Николай Григорьевич сделал небольшую паузу, в ожидании, не будет ли возражения. Так как такового не последовало, то он продолжал:
– Третий пункт. В городе вы проигрываете немалые суммы в карты и на биллиарде…
Взор инспектора невольно скользнул при этом на искуснейшего биллиардного игрока – Кукольника. Тот покраснел и нашел нужным защититься:
– Мы, Николай Григорьевич, кажется, не дети. Заглядывать в наши карманы начальству как-то странно…
– Цифру вашего проигрыша начальству, действительно, не так важно знать, а очень важно ему, напротив, чтобы вы предосудительным поведением не роняли репутации целого заведения. Пункт четвертый. В свободные часы некоторые из вас вместо какого-либо благородного развлечения пускают ракеты в саду и даже в музеях, вывешиваются из окон и громко свищут, делают вслух неуместные замечания насчет проходящих мимо дам и офицеров… Вы молчите? Значит, и это не пустая выдумка? Надо ли мне еще пересчитывать вам остальные пункты?

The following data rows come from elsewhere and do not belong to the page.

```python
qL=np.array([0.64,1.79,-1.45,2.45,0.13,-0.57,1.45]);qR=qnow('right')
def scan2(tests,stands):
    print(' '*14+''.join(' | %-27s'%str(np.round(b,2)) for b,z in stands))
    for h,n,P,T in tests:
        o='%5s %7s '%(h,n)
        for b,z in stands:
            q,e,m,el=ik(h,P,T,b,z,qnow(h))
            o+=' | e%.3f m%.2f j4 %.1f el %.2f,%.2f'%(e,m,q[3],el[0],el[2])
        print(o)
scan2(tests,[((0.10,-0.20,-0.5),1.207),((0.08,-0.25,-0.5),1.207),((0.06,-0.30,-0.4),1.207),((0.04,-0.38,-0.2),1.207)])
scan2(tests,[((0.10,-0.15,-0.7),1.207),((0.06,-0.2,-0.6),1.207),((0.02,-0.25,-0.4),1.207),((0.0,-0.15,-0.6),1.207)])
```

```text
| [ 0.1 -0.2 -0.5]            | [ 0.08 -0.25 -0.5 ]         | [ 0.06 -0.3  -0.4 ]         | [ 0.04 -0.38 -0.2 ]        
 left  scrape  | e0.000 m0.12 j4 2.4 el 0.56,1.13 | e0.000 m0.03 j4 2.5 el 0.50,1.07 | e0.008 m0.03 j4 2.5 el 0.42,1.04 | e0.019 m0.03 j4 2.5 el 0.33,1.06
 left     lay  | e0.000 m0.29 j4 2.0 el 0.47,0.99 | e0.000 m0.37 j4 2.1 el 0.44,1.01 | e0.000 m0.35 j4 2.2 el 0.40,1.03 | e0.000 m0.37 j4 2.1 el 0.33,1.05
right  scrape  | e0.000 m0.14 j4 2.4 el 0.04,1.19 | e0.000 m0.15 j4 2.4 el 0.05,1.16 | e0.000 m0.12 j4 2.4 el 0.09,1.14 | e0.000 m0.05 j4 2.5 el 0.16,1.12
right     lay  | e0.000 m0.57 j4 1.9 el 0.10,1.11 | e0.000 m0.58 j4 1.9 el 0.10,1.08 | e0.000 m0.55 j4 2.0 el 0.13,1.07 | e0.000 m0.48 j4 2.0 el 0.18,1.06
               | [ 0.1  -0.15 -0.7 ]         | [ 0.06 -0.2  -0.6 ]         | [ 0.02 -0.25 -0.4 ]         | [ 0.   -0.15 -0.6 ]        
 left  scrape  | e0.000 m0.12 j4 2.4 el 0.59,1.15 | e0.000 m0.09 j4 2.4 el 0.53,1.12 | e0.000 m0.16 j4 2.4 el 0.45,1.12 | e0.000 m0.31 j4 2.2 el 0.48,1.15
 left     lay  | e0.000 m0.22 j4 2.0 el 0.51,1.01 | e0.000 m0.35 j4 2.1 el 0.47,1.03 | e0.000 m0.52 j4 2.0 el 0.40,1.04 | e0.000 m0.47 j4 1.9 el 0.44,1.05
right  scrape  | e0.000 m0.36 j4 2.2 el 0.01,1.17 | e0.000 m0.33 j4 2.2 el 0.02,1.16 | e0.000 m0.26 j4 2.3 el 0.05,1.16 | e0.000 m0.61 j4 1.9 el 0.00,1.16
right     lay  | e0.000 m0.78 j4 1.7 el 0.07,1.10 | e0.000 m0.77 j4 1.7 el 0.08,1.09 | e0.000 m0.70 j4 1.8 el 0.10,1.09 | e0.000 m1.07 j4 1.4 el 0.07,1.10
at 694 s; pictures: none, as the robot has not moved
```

– Да ведь все это, Николай Григорьевич, в сущности, такие мелкие грешки, – заметил Божко, – что за каждый в отдельности довольно было бы лишить третьего блюда.
– В отдельности, да, но не в совокупности. Совокупность всех ваших мелких прегрешений, как видите, вызвала одну общую, довольно суровую кару. Засим, господа, от вас самих зависит восстановить вашу репутацию, и тогда я более или менее отвечаю вам за отмену этой меры в будущем. До поры же до времени вам следует беспрекословно ей покориться.